ただし、稀に近視が戻ります。また、ドライアイが起こりやすくなると言われています。
不同視
不同視とは、左右の目の視力の差が2D以上ある状態を指します。正視と屈折異常、弱い近視と強い近視、近視と遠視など、その組み合わせはさまざまです。
左右の目で見え方が異なるため、無意識に片目(よく見える方)を酷使して眼精疲労をきたすということがあります。またお子さんの場合、片目の屈折異常は気づきにくく、三歳児健診などでよく指摘されます。
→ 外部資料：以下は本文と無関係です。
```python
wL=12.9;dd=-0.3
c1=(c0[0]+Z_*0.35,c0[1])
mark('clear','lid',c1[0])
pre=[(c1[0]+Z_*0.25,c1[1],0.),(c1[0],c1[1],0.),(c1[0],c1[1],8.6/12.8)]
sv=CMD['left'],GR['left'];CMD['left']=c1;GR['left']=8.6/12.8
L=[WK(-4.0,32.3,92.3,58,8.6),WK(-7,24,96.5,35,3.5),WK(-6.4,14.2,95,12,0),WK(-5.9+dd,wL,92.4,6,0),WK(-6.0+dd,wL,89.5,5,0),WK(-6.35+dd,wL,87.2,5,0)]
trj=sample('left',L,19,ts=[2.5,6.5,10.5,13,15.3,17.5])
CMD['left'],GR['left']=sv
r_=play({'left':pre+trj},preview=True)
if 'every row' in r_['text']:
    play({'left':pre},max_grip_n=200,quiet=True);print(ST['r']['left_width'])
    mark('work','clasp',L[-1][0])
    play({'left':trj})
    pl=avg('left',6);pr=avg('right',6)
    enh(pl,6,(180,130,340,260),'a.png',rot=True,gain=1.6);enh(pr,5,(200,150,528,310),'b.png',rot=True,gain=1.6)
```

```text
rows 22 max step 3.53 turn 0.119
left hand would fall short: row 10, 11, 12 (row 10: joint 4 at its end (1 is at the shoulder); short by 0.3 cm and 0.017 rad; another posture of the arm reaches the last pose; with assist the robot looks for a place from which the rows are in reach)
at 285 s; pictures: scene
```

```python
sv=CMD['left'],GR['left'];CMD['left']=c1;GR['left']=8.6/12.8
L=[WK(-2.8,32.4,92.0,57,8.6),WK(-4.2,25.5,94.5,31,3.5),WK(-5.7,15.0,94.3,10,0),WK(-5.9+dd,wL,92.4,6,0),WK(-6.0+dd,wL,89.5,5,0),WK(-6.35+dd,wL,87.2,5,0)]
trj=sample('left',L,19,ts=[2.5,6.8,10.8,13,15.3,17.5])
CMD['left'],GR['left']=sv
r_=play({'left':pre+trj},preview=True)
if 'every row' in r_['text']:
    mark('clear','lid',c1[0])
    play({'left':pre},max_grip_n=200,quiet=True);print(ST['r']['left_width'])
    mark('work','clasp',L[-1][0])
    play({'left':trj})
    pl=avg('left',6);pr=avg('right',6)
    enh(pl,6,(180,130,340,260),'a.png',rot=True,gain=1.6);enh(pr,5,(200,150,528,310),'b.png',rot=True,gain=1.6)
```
近年は、不同視のことを一般に「ガチャ目」と呼ぶことがあります。
不同視の症状・見え方
二重視やずれた映像
物が二重に見えたり、左右の映像が微妙にずれて見えることがあります。これにより、文字や図形などが重なったり、位置関係が掴みにくくなる場合があります。
奥行き感の不安定さ
両眼からの映像が一致しないため、物体の距離感や立体感が正確に感じられず、物の位置を判断しにくくなることがあります。
視界のぼやけや疲労感
脳が大きさの異なる画像を統合しようと無理をするため、全体的にぼやけた印象を受けたり、長時間の作業で眼精疲労や頭痛が生じることがあります。
眼の不快感や集中力の低下
正常な視界を得るために余分なエネルギーを使うことで、眼の疲労感が強まり、結果として集中力の低下や目の痛みを感じることがあります。
不同視が原因で起こりうる病気
弱視
弱視とは、眼鏡をかけても視力が1.0に満たない状態を指します。
うち、片目で弱視が起こっているものを、不同視弱視と呼びます。
不同視の検査
視力検査
まず、一般的な視力検査を行います。不同視が疑われる場合、両眼で視力を比較することで、片方の目が明らかに異なる屈折異常を示すことがあります。
屈折検査(屈折異常の測定)
屈折検査では、オートレフラクトメーターや手動の屈折計を使用して、目の屈折状態を詳しく調べます。左右の目で異なる屈折異常がないか、またその程度を測定します。不同視がある場合、両目で異なる度数が確認されます。
角膜曲率検査
角膜の形状を測定する検査で、角膜の曲率の違いが異なる屈折異常を引き起こすことがあるため、角膜の測定が行われます。異なる角膜のカーブが屈折異常を引き起こしている場合、不同視が確認できます。
眼軸長の測定
眼軸長(眼球の前後の長さ)は屈折に大きな影響を与えるため、眼軸長の測定を行い、不同視の原因を特定します。特に近視や遠視が異なる度合いで現れている場合、この測定が重要です。
不同視の治療
コンタクトレンズ
不同視の程度が強く、眼鏡での矯正が困難な場合には、コンタクトレンズを使用します。
眼鏡ではどうしてもレンズと目の距離が離れてしまいますが、コンタクトレンズであればゼロ距離での使用ができるため、強い不同視にも対応ができます。